L’église

 

 

Vieille et sombre, petite, au fond d’une étendue

L’église où nous allons prier semble perdue.

C’est en vain que notre œil s’obstine à la chercher.

Il faut, pour découvrir la pointe du clocher,

Au-dessus de la haie étouffante et sournoise,

Que le rire du ciel fasse éclater l’ardoise.

Alors le coq de bois paraît vivre au soleil

Avec sa crête rouge et son poitrail vermeil.

Il indique l’église, il se dresse ; il écoute

Les propos du village et les bruits de la route.

Il voit, sous la fierté de ses ongles luisants,

Rouler les chariots, passer les paysans ;

Il voit dans le lointain de grands bœufs aux pacages

Qui rongent la figure immense des herbages.

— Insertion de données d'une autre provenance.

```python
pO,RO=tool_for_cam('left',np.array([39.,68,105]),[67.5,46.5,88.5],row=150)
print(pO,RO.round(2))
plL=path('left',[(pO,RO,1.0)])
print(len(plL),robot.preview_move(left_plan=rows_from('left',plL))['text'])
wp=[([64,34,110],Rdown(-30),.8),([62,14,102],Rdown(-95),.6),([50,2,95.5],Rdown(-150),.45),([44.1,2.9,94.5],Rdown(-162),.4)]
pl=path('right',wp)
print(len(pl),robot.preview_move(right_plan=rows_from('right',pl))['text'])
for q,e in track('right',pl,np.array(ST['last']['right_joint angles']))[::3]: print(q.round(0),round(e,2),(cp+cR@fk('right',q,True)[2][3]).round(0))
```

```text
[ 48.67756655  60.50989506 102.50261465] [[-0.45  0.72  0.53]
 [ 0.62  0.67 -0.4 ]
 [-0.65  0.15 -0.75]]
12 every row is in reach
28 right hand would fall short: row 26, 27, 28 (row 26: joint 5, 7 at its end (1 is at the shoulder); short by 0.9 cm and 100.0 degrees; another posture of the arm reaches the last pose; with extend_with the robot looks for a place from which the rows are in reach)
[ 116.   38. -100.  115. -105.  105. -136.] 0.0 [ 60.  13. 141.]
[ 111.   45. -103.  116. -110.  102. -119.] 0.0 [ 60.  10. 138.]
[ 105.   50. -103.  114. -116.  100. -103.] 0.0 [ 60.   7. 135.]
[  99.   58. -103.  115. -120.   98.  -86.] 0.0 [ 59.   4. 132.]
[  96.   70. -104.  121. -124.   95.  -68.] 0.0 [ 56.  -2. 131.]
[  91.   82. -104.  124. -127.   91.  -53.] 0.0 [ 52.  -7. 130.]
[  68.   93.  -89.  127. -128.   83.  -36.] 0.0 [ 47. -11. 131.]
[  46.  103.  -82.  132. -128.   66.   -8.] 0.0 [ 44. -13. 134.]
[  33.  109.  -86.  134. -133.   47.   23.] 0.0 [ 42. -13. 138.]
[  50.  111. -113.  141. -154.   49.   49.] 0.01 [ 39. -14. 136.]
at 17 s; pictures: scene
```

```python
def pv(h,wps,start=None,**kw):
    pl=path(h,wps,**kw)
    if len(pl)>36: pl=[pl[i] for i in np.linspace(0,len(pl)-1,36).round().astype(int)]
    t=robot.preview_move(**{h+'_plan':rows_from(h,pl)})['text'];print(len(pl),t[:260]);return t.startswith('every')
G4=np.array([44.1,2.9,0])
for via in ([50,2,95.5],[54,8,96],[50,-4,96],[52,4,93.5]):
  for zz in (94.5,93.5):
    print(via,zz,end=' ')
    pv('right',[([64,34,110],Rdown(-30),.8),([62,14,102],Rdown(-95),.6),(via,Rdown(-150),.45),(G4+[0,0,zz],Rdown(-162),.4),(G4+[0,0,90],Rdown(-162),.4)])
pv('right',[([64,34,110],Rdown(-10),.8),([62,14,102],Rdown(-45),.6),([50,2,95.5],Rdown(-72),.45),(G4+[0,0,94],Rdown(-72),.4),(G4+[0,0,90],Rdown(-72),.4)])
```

Au détour du chemin, entre les deux âris

Qu’ombragent des lilas et des poiriers fleuris.

Vaincu par la chaleur, le cantonnier, sans honte,

Somnole, rêve, bâille et dit : « Le soleil monte ! »

Le vieux coq rayonnant s’exaspère à midi.

Mais le paysan dort et le bœuf alourdi

Se couche. On n’entend plus les oiseaux ni personne.

Dans le silence universel l’angélus sonne.

 

L’église où nous allons prier n’a qu’une voix.

Elle informe les champs, elle avertit les bois,

Elle annonce ou rappelle à toute âme qui prie

Le beau salut de l’Ange à la Vierge Marie.

La voix, la douce voix qui monte vers les Cieux,

Nous l’avons entendue au fond du chemin creux.

Nous avons entrevu le coq entre les branches.

Allons-nous retrouver l’église des dimanches ?

Ouvrira-t-elle encore, ainsi qu’un éventail,

Le plein cintre élargi de ce très vieux portail

Qui tient l’ombre des jours pendante sur sa baie ?

Le porche est clos. Voici, protégé par la haie,

Le cantonnier, les bras en croix sur le talus.

Un oiseau dans les fleurs écoute l’angélus.

Plus loin, le haut curé, droit dans la solitude,

Devant le seuil désert fixé par l’habitude,

Heureux de voir quelqu’un, sourit quand nous passons.

Puis la cloche légère, avec de petits sons

Doucement répétés, tinte et meurt sous la nue.

 

L’église où vous priez, ma sœur, est un peu nue ;

Elle a d’anciens vitraux qui claquent dans le plomb

Et les saints tourmentés n’y sont pas très d’aplomb ;

De son autel roman les vers creusent les marches,

Ils forent sans pitié deux fronts de patriarches ;

Et là-haut, sous la voûte, auprès d’un pendentif,

Ils ont mangé le nez d’un Confesseur naïf.

Quatre martyrs de pierre, inquiets sur leur base,

N’en expriment pas moins la douleur ou l’extase.

Le chien prudent a fui la niche de saint Roch.

Messire saint Martin, solide comme un roc,

De sa dextre, sans doute habituée au sabre,

Coupe en deux son manteau, qu’il offre à Benoît Labre.

C’est tout. Mais quel démon bizarre me frôla ?

Ô ma sœur, priez bien pour moi, car ce sont là,

D’une âme malgré tout légèrement impie,

Les curiosités que votre lèvre expie.

Je suis auprès de vous et laisse encor mes yeux

Errer dans les rayons qui dorent vos cheveux,

Et je songe au sentier qui conduit à l’église...

Mais vous, qu’une prière ardente immobilise,

Je sens que vous tenez, pour de plus longs chemins,

Le grand rêve éternel en vos petites mains.

 

 

 

Paul HAREL, Heures lointaines, 1904.